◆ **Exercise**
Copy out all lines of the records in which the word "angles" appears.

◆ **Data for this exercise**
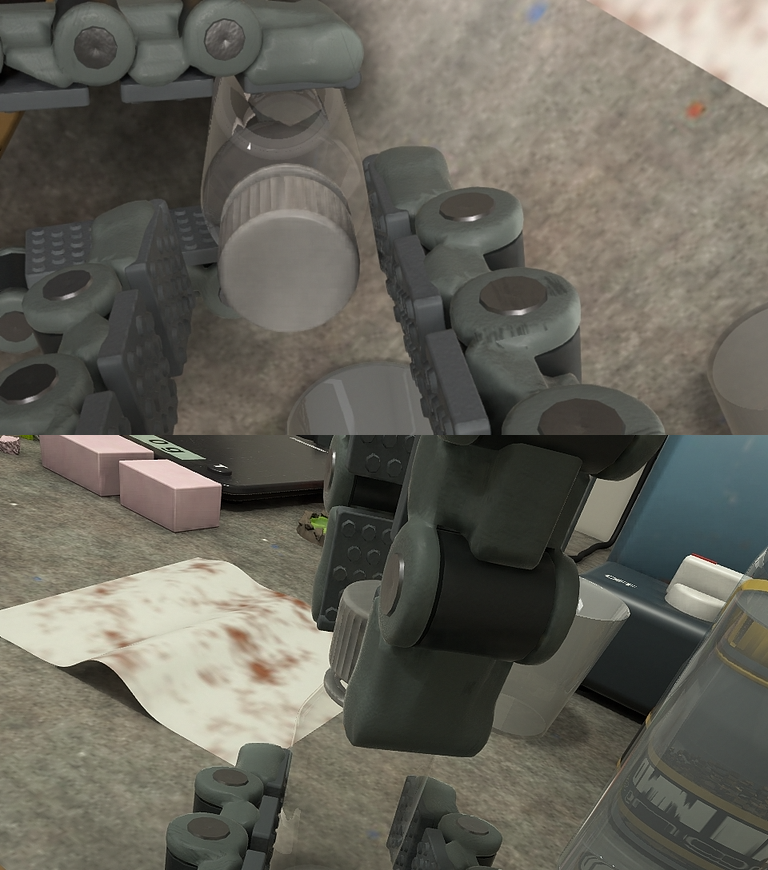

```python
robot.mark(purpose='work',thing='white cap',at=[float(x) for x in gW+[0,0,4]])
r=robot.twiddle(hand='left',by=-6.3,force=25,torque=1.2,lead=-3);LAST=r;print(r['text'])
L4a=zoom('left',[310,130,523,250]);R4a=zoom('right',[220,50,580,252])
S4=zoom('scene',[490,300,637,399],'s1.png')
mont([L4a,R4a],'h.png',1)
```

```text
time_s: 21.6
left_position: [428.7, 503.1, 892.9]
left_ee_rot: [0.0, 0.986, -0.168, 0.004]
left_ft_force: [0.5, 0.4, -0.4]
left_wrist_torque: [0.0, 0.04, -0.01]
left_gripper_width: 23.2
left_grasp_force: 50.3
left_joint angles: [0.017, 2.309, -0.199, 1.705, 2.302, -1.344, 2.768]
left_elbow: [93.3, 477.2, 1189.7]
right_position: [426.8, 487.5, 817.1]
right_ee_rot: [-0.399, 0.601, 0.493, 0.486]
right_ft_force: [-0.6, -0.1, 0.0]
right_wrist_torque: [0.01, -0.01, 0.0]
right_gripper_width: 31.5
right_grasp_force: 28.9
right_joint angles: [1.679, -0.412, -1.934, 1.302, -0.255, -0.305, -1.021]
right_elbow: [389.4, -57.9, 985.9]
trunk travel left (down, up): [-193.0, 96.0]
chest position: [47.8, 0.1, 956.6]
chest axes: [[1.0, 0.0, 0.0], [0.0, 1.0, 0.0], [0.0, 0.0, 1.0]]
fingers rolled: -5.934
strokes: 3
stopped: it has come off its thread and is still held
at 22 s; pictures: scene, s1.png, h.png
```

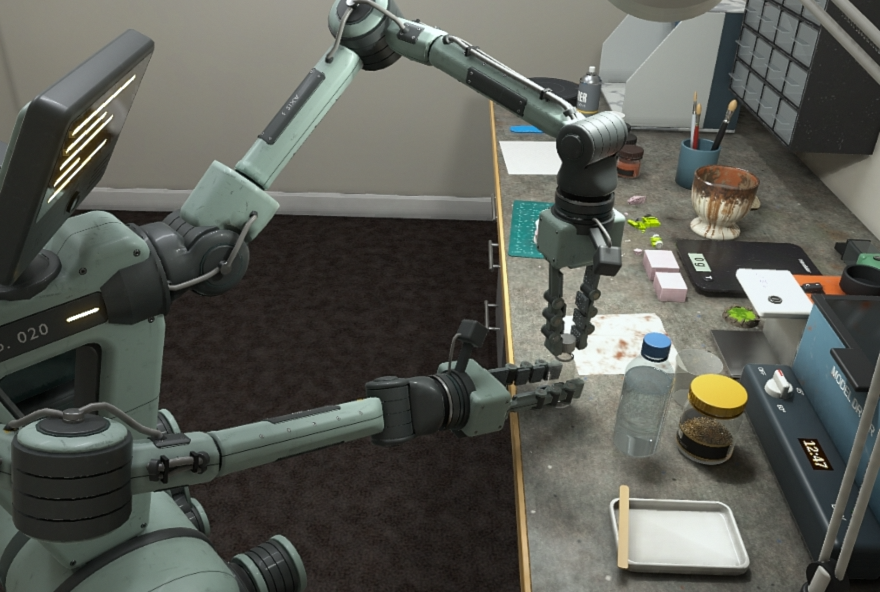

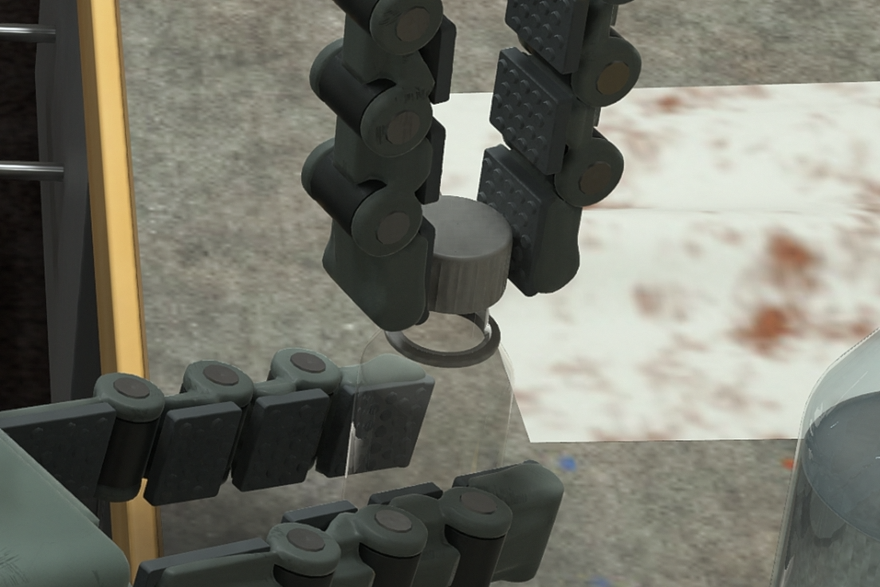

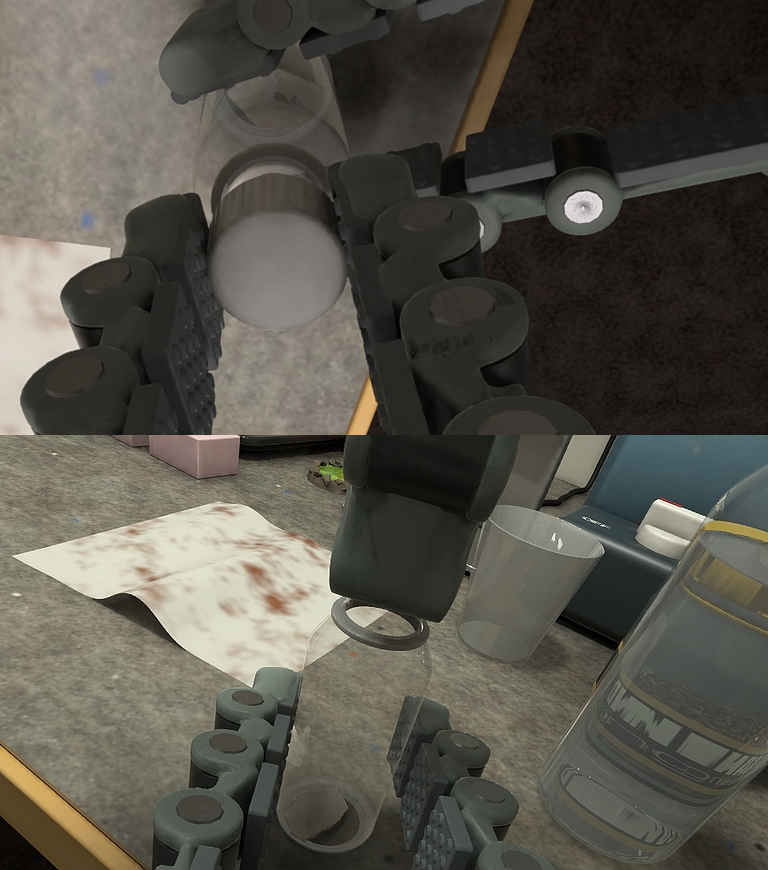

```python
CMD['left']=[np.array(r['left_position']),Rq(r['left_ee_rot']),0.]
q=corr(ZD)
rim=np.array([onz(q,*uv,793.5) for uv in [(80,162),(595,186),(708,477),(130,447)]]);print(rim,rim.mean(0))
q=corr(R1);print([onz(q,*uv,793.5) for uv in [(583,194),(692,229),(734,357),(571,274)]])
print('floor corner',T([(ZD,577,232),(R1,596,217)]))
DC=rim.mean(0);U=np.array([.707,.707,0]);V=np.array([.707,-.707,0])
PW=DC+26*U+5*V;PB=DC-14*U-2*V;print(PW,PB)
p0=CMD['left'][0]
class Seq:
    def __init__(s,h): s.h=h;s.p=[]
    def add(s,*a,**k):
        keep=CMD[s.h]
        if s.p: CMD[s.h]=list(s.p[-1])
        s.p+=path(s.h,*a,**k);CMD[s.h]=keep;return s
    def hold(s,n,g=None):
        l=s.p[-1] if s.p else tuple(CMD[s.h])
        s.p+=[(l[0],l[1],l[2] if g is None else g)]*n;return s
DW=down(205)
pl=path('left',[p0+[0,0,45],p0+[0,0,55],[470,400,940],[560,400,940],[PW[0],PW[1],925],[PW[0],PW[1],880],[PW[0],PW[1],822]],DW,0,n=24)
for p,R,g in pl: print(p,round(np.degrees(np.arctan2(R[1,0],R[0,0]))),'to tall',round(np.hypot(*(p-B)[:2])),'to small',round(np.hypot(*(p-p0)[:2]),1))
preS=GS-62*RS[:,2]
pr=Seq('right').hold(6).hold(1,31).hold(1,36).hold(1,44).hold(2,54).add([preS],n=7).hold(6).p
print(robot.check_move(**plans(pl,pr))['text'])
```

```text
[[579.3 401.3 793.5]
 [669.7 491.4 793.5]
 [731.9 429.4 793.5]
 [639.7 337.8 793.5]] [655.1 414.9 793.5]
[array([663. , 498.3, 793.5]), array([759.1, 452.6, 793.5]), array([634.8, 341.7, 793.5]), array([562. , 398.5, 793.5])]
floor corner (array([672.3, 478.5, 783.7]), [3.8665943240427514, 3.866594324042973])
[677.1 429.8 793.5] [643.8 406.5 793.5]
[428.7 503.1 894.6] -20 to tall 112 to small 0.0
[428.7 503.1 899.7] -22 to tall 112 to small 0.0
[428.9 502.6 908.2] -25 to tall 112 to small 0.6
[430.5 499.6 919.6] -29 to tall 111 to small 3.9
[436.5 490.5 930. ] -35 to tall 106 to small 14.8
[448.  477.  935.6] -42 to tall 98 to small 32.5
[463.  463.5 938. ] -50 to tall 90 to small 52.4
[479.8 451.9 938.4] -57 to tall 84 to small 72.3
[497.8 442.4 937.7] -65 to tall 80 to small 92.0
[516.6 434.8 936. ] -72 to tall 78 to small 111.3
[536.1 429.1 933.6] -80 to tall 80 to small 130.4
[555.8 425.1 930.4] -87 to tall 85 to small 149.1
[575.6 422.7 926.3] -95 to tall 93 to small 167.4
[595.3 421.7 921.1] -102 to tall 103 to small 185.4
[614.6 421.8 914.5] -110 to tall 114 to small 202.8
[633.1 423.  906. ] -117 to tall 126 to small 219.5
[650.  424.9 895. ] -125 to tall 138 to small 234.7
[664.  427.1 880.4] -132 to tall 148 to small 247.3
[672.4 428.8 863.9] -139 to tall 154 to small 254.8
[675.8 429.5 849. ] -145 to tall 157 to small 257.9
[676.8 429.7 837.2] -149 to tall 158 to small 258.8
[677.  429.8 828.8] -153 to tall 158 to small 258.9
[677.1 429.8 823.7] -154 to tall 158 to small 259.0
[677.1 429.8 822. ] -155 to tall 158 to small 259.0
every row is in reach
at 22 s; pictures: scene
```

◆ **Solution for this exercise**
left_joint angles: [0.017, 2.309, -0.199, 1.705, 2.302, -1.344, 2.768]
right_joint angles: [1.679, -0.412, -1.934, 1.302, -0.255, -0.305, -1.021]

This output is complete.